Mit Winnetou in Kroatien: Wo Krieg nicht nur gespielt wurde

In den frühen Jahren der Jugend, wenn man zu den Babyboomern zählt, war Kroatien die Landschaft der Träume, der epischen Weite und des Abenteuers, ein mythischer Ort. Und wie es Mythen so an sich haben, hieß eigentlich alles ganz anders. Kroatien gehörte zu Jugoslawien, war lange noch nicht ein unabhängiger Staat, und Jugoslawien war – Amerika. Der Westen. Der Wilde.

Dort wurden ab den frühen Sechzigern die Karl-May-Filme in westdeutscher Produktion von Rialto Film gedreht. Die DDR hatte bald ihre eigene Indianerwelt, wenn man so sagen darf. Auch sie tummelte sich vor jugoslawisch-kroatischer Kulisse: an „Originalschauplätzen“, wie die DEFA sich rühmte. Von cultural appropriation wusste man nichts. Bei der Rialto Film war der Häuptling der Apachen ein Franzose, und sein aus Deutschland stammenden Blutsbruder ein US-Amerikaner, während der Ost-Häuptling aus Serbien gebürtig war.

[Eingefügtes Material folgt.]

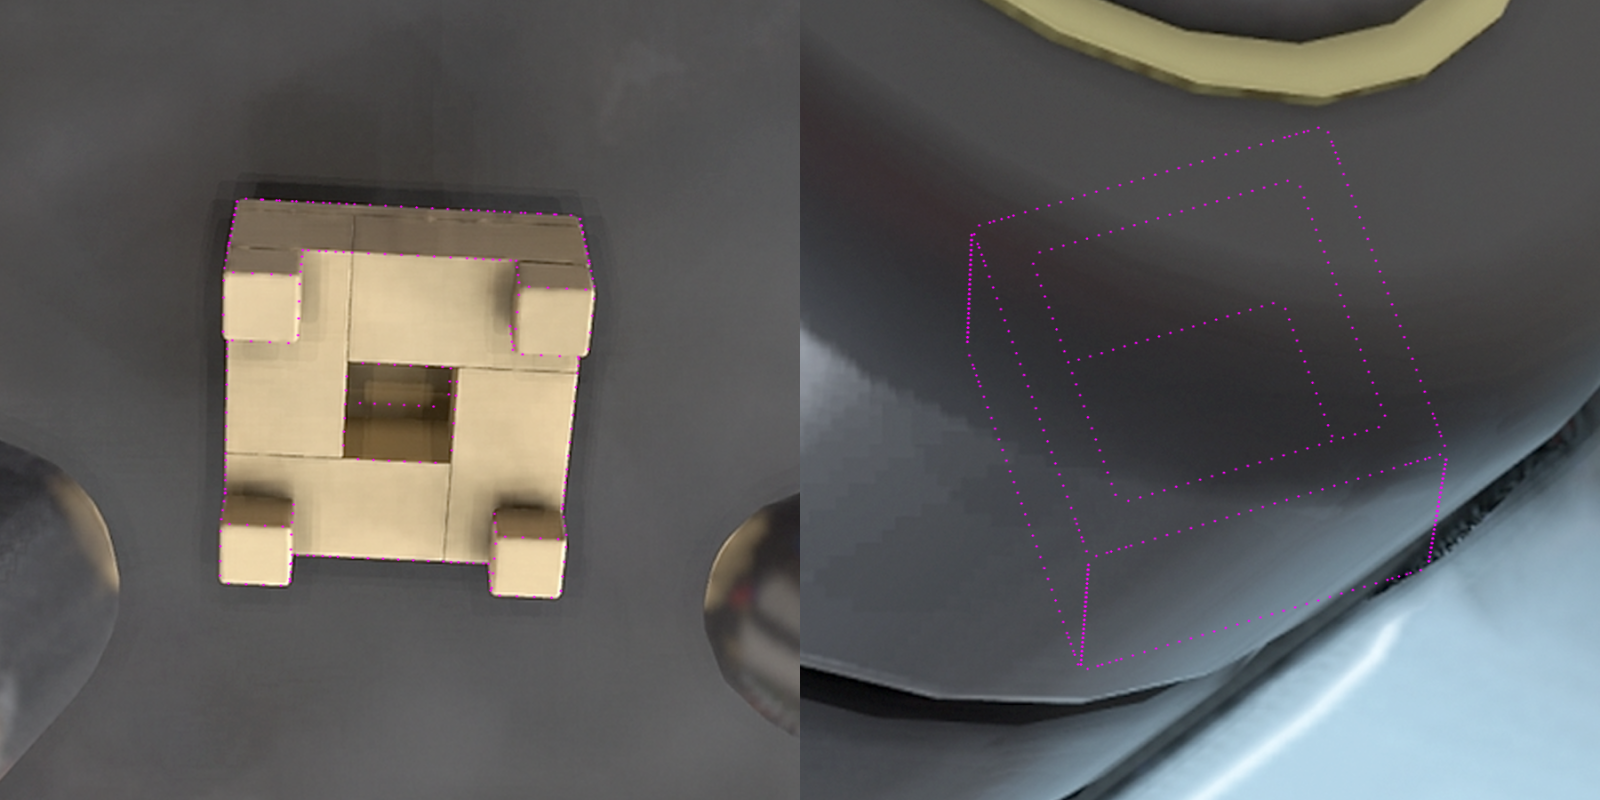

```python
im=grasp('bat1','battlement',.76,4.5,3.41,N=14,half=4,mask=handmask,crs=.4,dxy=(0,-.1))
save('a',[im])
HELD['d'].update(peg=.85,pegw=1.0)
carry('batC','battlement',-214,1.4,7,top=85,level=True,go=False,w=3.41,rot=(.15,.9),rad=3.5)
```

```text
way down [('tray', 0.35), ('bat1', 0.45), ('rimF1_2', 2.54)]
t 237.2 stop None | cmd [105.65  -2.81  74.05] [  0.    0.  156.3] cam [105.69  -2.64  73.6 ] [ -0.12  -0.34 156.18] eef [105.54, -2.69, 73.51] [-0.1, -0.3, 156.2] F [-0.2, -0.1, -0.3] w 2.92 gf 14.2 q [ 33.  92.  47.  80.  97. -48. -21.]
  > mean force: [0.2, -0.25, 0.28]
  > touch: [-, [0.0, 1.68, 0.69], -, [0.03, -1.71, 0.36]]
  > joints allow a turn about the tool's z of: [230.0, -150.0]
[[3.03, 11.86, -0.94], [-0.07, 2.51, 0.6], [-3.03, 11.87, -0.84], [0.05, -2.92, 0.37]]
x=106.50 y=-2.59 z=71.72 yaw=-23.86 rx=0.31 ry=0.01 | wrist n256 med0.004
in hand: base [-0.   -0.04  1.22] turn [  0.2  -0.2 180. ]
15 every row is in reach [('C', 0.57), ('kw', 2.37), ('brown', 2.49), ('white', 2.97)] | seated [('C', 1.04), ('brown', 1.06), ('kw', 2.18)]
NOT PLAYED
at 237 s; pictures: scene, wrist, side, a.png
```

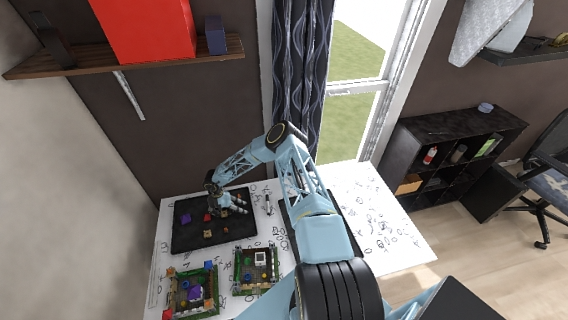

Touristen in Winnetous Schlucht

Tipis von gestern, tempi passati? Gewiss nicht. Im Karl-May-Verlag ist jetzt eine Prachtausgabe des Drehbuchs von „Winnetou I“ erschienen, Harald Reinl führte damals Regie. Und das ZDF zeigt an den Ostertagen tapfer alle drei Winnetou-Teile. Winnetou feiert mal wieder Auferstehung.

Winnetou war einst ein deutsches Nationalheiligtum. Inzwischen liegen seine Jagdgründe in den kroatischen Nationalparks Krka und der Plitvicer Seen. Und immer noch pilgern Fans dorthin, besuchen Kroatien-Touristen die teils schwer zugänglichen Drehorte vom „Schatz im Silbersee“ oder Winnetous Schlucht.

Wenn man über die breit ausgebaute Autobahn von Split nach Zagreb fährt, geistern die alten Bilder im Kopf herum, reiten sie wieder über die kahlen Ebenen mit den zackigen Bergen im Hintergrund. Aber hier wurde nicht nur Krieg gespielt. Hier herrschte blutiger Ernst. Das fiktive Karl-May-Land war Kriegsgebiet im zerfallenden Jugoslawien, die Plitvicer Seen liegen an der Grenze zu Bosnien und Herzegowina. Es ist bizarr, wie der Jugoslawienkrieg mit seinen Grausamkeiten bei uns in Vergessenheit geraten ist, gerade so, als habe man sich nie wirklich darum gekümmert.

Karl May ist aus der Zeit gefallen mit all seiner Fantasie-Folklore. Und wenn er sich auch mit fremden Federn schmückte: Er war Pazifist. Er wollte Verständigung. Gewalt war nicht sein erstes und nicht sein letztes Wort. Und die Filme unterscheiden sich doch auch sehr von seinen Büchern.